Sosyalleşmeye veya Yakınlaşmaya Gerçek Bir İlgim Yok

Bunu bir "sorun" olarak görmüyorum. Ancak bunun arkasındaki olası mantığı anlamayı merak ediyorum. Genellikle boş zamanımın büyük bir kısmını yalnızlık içinde geçiririm, başkalarıyla (aile veya tanıdıklar) sosyal etkileşimde bulunma zahmetine girmem çünkü açıkçası bu eğlenceli veya özellikle ilginç değil. Yakınlık söz konusu olduğunda, aşkı ve sevgiyi kesinlikle küçümsüyorum. Çocukluğum harikaydı ve şu anda veya geçmişte herhangi bir ailevi sorunum yok. Ben sadece sevgi ve şefkatin beni tiksindirdiğini görüyorum. 12 yaşımdayken annemin beni sevgi ile yıkayacağını ve bunun beni tamamen rahatsız edeceğini ve dişlilerimi sıkacağını anladım. Artık bundan hoşlanmadığımı biliyor, bu yüzden durdu. Ancak sorun, benim herhangi bir duygu ve başkalarına ilgi göstermememdir. Ben bir içe dönüküm, ancak çoğu içe dönük kişinin yakın arkadaşları veya tanıdıklarıyla bir tür sosyal etkileşimi vardır. Bununla birlikte, çoğu insan beklentilerimi karşılayamadığı için arkadaşlarım yok ve birisine karşı dostça davrandığımda bunu ilgiyle ilişkilendiriyorlar ve can sıkıcı olmaya ve sohbet etmek istemeye başlıyorlar. Onlara genellikle tek kelimeyle cevap vererek ya da tuhaf olana kadar yüzümde hiçbir duygu ifade etmeyerek ilgisiz olduğumu gösteririm ve onlar veda ederler. İnsanlarla duygusal düzeyde hiç bağlantı kuramıyorum, fark ettiğim şey, insanların bu konudaki hayalleri, arzuları, duyguları veya refahını umursamadığımdır. Bu çok kaba ve kaba görünebilir. Ama aynı malikanedeki ailemi bile umursamıyordum ya da diğer insanları umursamıyordum. Net bir hedef (iş veya eğitim alanı) olduğu sürece sosyalleşmeyi umursamıyorum. İnsanlarla eğlenmek için iletişim kurmaktan hoşlanmıyorum. Samimiyetsizliğim muhtemelen insanlarla sosyalleşmeye olan ilgisizliğimin doğrudan bir sonucudur. Bununla ilgili geri bildirimler çok takdir edilecektir.
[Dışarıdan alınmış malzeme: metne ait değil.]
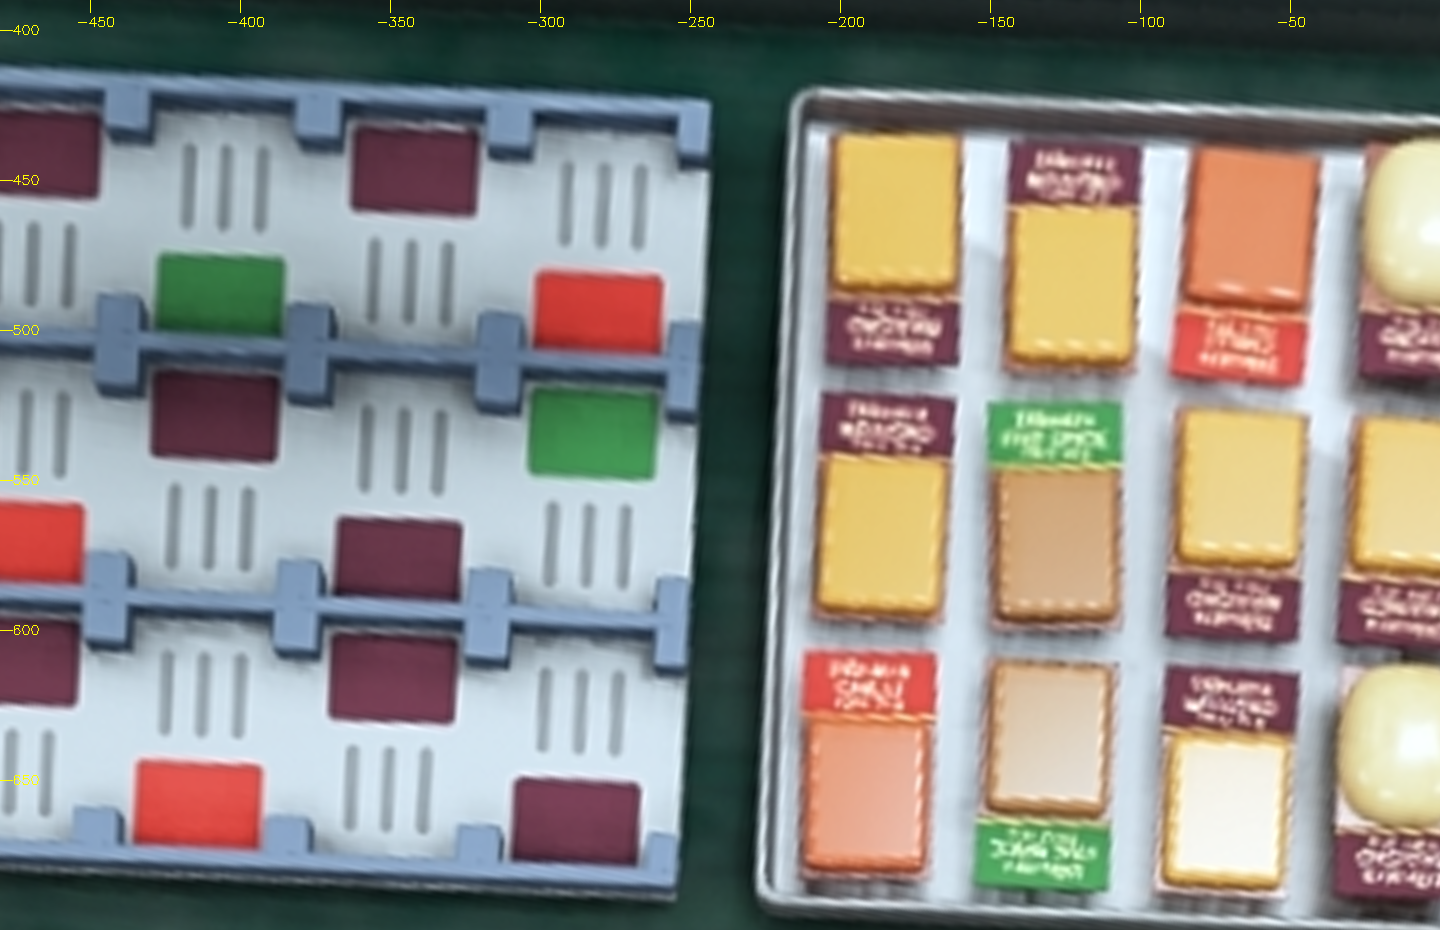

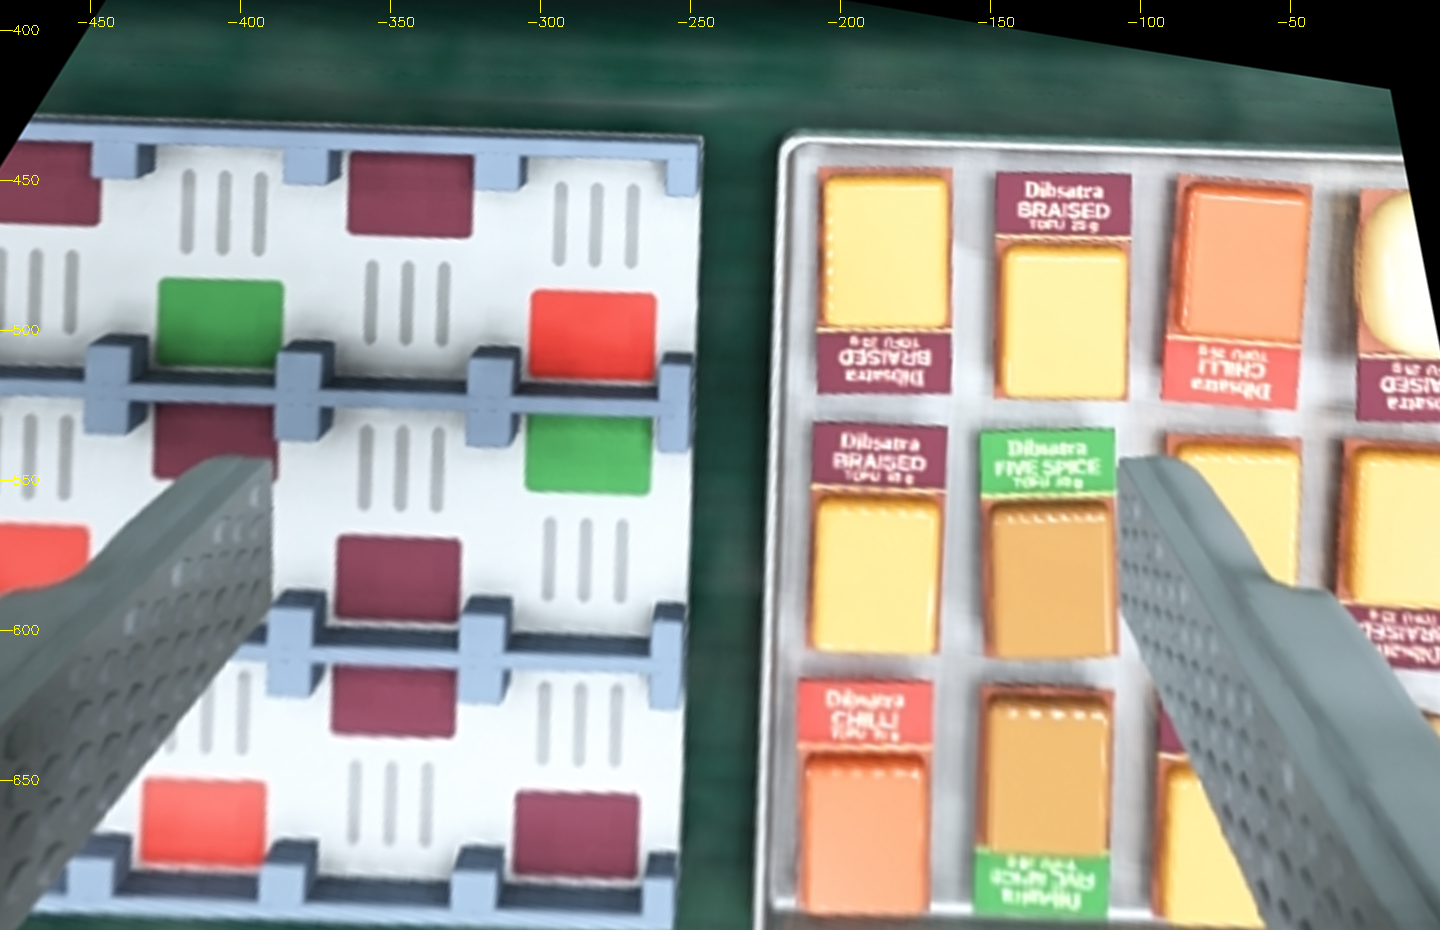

2018-07-16'da LCSW'den Kristina Randle, Ph.D. tarafından yanıtlanmıştır.

A.

Sosyal etkileşim dereceniz sizin seçiminizdir. Bazıları bir ormanın derinliklerinde yalnız yaşamayı, bazıları ise dağlarda yalnız yaşamayı seçer. Bazı insanlar büyük, kalabalık bir şehrin ortasında yaşarken bile yalnızlığı seçerler. Tek önemli soru neden bu seçimi yaptıklarıdır.Sağlıklı nedenlerden mi yoksa sağlıksız nedenlerden mi? Sağlıklı nedenler, kısa veya uzun vadede bireye zarar vermeyen ve başkalarına zarar vermeyen faktörlerden oluşacaktır. Sağlıksız nedenler arasında yanlış anlamalar, mantıksız düşünceler, sanrılar, korkular ve fobiler vb. Yer alır.

Kişi gerçekten içe dönük olsaydı, sosyal izolasyon korkunun sonucu olurdu. İçedönükler sadece "utangaçtır". Korku, sınıfta elini kaldırmasını, telefonla birini aramasını, çekici oldukları biriyle göz teması kurmasını vb. Engeller. İçedönükler sosyal izolasyonu tercih etmezler. Utangaç olmamayı tercih ediyorlar.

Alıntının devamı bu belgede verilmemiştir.